Not quite $64

I waited weeks for it to ripen, never thinking it actually would, having lost all manner of tomatoes over the years to fungus, rot, rodent, ruminant, or insect.

Weeks to ripen, minutes to eat. It was delicious, but was it worth it?

I’ve had a book in my shopping cart at Amazon for a long time, called The $64 Tomato — one man’s humorous account of trying to grow an organic garden at his Hudson Valley “farmstead.” He came to the conclusion that each tomato he harvested cost him $64 because of all he’d had to invest in the effort.

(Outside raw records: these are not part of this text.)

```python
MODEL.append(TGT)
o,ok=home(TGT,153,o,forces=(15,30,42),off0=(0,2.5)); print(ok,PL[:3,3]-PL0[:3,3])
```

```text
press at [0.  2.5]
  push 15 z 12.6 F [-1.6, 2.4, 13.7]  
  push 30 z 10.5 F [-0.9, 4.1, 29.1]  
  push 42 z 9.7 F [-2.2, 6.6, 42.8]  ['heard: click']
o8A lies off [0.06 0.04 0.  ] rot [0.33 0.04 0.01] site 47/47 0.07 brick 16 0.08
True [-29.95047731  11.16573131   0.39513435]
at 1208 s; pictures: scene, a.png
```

This year, I planted a dozen tomato plants — 4 in my upside-down 5-gallon bucket experiment (they’re doing terribly); 1 in last year’s “topsy-turvy” commercial upside-down planter (it finally has a few blossoms and little squirts on it); 1 in a big planter (this tomato came from that); and the rest scattered in the garden amid the shrubs and flowers — wherever I could find space. Some of them have nice-looking green tomatoes on them; some lost what they did have to said fungus, rot, rodent, ruminant, or insect; some didn’t have a fighting chance because I stuck them in the ground and forgot about them. Some are supposed to be gold instead of red, but since all of them are still green, I’m not sure which is which.

All told, I probably have $44 invested in those tomatoes this year (plants, buckets, soil).

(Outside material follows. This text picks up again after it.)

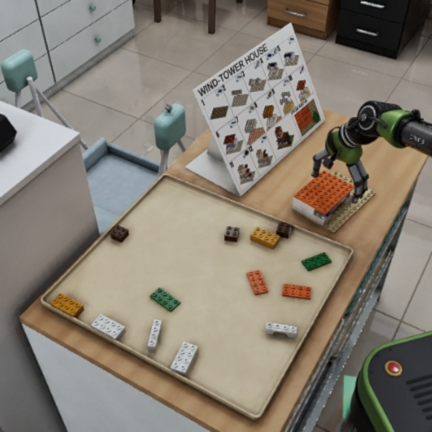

I contrast this to my friends’ lush garden I had the pleasure of visiting last week. Beautiful raised beds chock-full of healthy plants laden with fruit & veggies. Awe inspiring. Mouth watering.

Did I mention all 5 of my pepper plants withered and died? And 2 of 5 jalapeno plants? (The other 3 are laden with peppers, but iffy looking.) Apparently the dreaded blight that devastated last year’s gardens also affects peppers — and petunias of all things (every one of the petunias I planted in the top of my bucket planters to pretty them up died within a couple weeks). Experts advise rotating crops so you’re not planting tomatoes or peppers where you planted them last year — in my limited space, I won’t have that luxury, ever.

Even Mike said, after hearing and seeing me lament my blasted tomatoes for the 237th time, “Are you sure it’s worth it? They’re not expensive to buy.”

After years of disappointment, I’m starting to agree. Yes, there’s nothing quite like a tomato right off the vine. But every tomato came off a vine somewhere. And sure, fresh eggs, fresh milk, fresh juice — they’re all better, but I’m not obsessing over raising chickens, cows, or oranges.

It may be time to give up. To keep my gardening dollars and energies focused on growing things I know I can grow and leave the fruit & veggies to the experts (i.e., pretty much everyone else). There’s some nobility in knowing when to say uncle, right? In quitting while you’re (sort of) ahead?

Our business in life is not to succeed, but to continue to fail in good spirits.